A US air force spokesperson said the military justice process “includes strict procedural safeguards by design to ensure proceedings are fair, transparent and thorough.” They added: “Maintaining the trust that underpins our partnership, while ensuring accountability and the fair administration of discipline, remains our priority.”
In her statement to the Guardian, Steele said: “The ordeal I went through was incredibly distressing and degrading. It felt intrusive and archaic.”
What happens next?
The building where Wulfson is serving his six-month sentence is a corrections facility at RAF Lakenheath, a short distance from the runway he used to tear down at hundreds of miles an hour in an F-35. At the time of his trial, only two others were being held there.

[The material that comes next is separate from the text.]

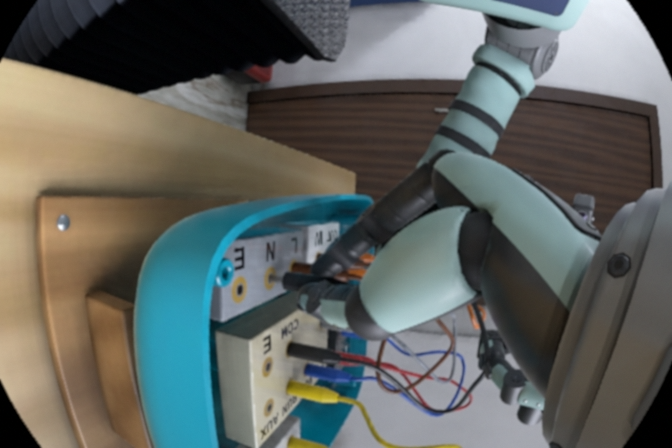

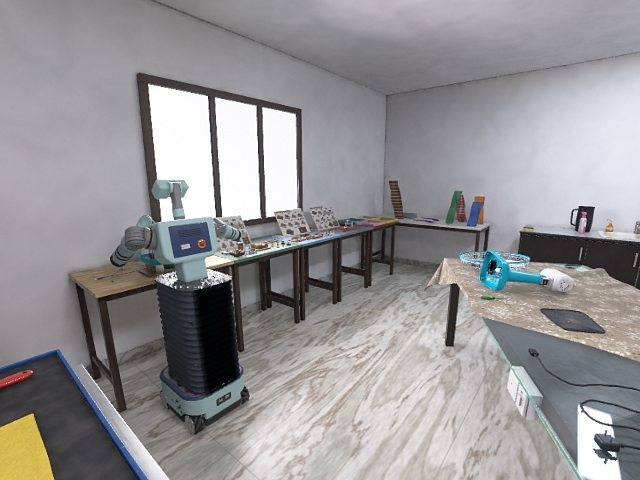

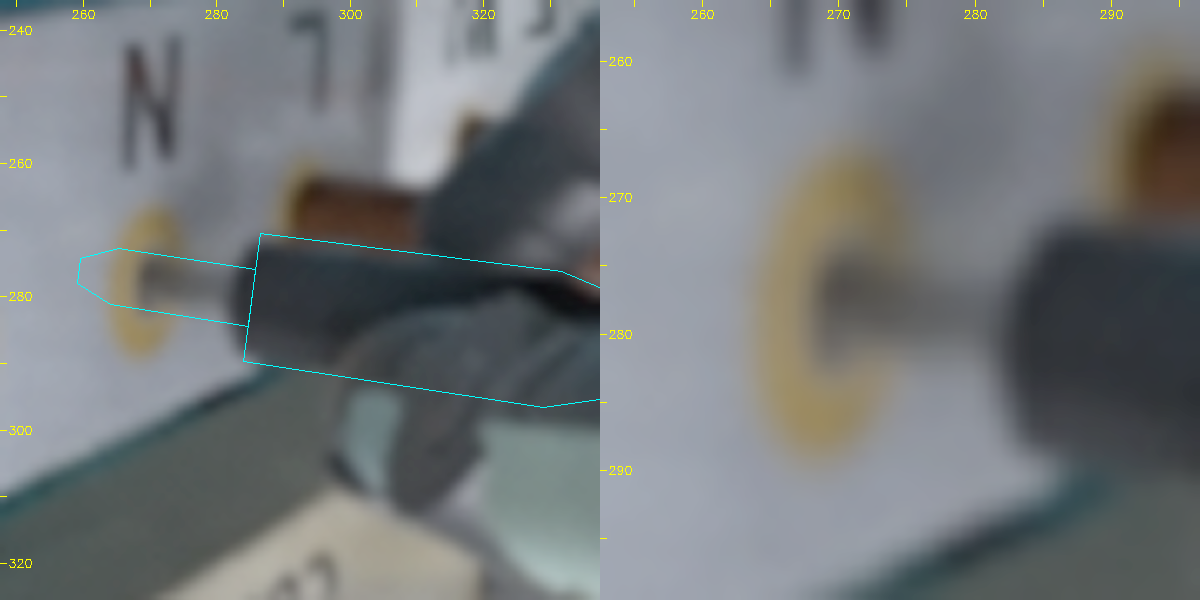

Detainees wake each day at 5am and wear camouflage uniforms rather than prison suits. They take on work around the airbase, and visitors are allowed on Sundays and US public holidays. Good behaviour can contribute to a reduction in sentence.
As well as the six-month sentence, the panel punished Wulfson with a formal reprimand and a dismissal from the air force, a penalty that can strip an officer of veteran benefits and leave a permanent record as a convicted felon.
In a statement to the Guardian, Bilecki said that prosecutors could have charged Wulfson with rape but had opted not to, and emphasised that the court found the pilot was not guilty of the sexual assault allegations.
He also played down the significance of Wulfson’s apology. “He apologised because it made sense to,” Bilecki said. “This woman had come to his home for the first time and left looking like she had been in a fight. Obviously, the night had not gone as planned.”
Wulfson’s case will now be automatically reviewed by an air force appeals court at a military base in Maryland, that can re-examine the case’s facts and evidence. He is due to leave RAF Lakenheath in mid-September, at which point he will be free to fly home to the US.
Were it not for this article, the only public record of Wulfson’s conviction would be an entry on a docket on an obscure US air force webpage. It lists the offence for which he has been convicted and the sentence received. There is no reference to any facts of the case. There is nothing to indicate the offence occurred in Cambridge, or that the victim is a British citizen.